Late in her life, despite her little knowledge of geography, she became a world traveler. Her first visit outside Sri Lanka was to Malaysia in 1974, when she and my father came to Penang on my invitation. That trip enabled my parents to get acquainted with the well-known Buddhist temples in Bangkok, Penang and Kuala Lumpur. Unfortunately, my father passed away the very next year.
In 1980, she came to Australia to live with my family, and she became an Australian citizen. When my sister Kanthi and her family came to settle down in Australia in 1986, the same year that my family immigrated to the United States, I transferred the responsibility of caring for mother to Kanthi.
However, my mother and my older sister Rani visited me in Minnesota in 1989 and joined my family to explore the tourist attractions in Washington state during my internship with the (Longview, WA) Daily News.
She spent her happiest years overseas when she acquired her own residential unit in Upper Mount Gravatt for independent living. She also lived with my youngest sister Nayana in London several times. She enjoyed her visits to the Buddhist temple in Hemel Hempstead, Hertfordshire, during her London stopovers. She visited my brother in Germany but did not stay with him for any length of time.
She relished recounting her pilgrimage to India to worship at the many sacred sites associated with the Buddha.
I will never forget the thrashing she gave me when her detective instincts traced me smoking a beedi hiding under the writing table in the front room of the verandah of my ancestral home. It deterred me from smoking ever after.

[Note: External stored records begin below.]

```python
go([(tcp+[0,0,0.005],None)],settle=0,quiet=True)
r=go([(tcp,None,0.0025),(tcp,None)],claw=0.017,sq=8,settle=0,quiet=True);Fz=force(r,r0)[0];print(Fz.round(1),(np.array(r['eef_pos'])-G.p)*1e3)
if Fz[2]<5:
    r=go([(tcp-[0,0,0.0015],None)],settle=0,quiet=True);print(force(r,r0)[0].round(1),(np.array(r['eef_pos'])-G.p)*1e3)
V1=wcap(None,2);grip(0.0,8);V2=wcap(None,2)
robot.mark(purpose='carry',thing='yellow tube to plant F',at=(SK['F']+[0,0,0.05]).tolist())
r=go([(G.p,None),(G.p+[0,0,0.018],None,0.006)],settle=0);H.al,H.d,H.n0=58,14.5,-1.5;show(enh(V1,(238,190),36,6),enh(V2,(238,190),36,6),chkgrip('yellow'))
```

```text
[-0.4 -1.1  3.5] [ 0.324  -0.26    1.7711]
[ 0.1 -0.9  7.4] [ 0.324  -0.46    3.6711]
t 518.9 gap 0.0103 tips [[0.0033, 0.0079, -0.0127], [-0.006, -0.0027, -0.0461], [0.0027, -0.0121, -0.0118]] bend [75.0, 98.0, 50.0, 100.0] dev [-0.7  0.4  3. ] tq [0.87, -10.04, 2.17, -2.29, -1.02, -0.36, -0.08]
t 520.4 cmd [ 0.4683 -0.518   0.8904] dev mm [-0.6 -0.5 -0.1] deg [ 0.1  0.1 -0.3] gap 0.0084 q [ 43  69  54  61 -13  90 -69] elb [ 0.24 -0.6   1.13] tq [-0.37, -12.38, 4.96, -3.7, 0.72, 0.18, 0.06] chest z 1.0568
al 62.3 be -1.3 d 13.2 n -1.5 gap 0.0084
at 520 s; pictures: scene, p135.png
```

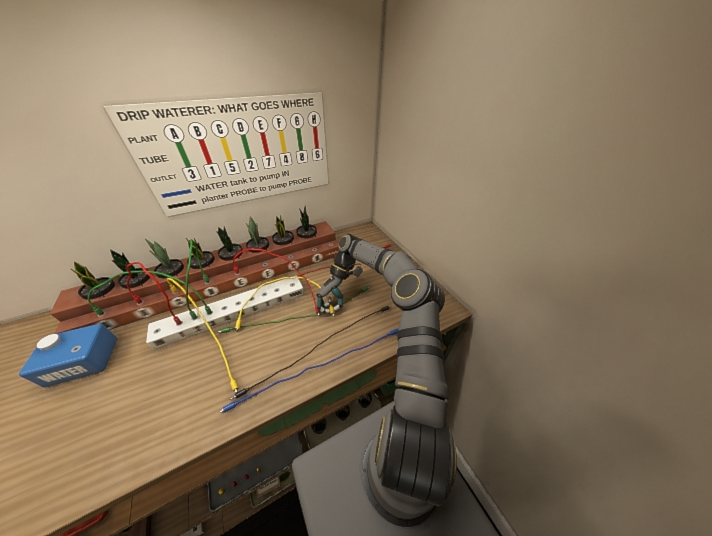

She was known for her hospitality and generosity in the Buddhist tradition. I have it on good authority that when we were living on Terrence Avenue, Mount Lavinia, in the ‘70s, she took packets of meals to the Dehiwela Junction on a regular basis to feed the needy and the hungry.
My mother was not perfect. Despite her professed adherence to Buddhist principles, she was overbearing, egotistic, caste-conscious and tight-fisted while at the same time she engaged in actions that showed the opposite traits. She was a composite of the ongoing interaction of a multitude of yin and yang elements.
I was privileged to be my mother’s older son.
Thank you and farewell, sweet mother. Your enchanting lullaby will haunt me for years to come.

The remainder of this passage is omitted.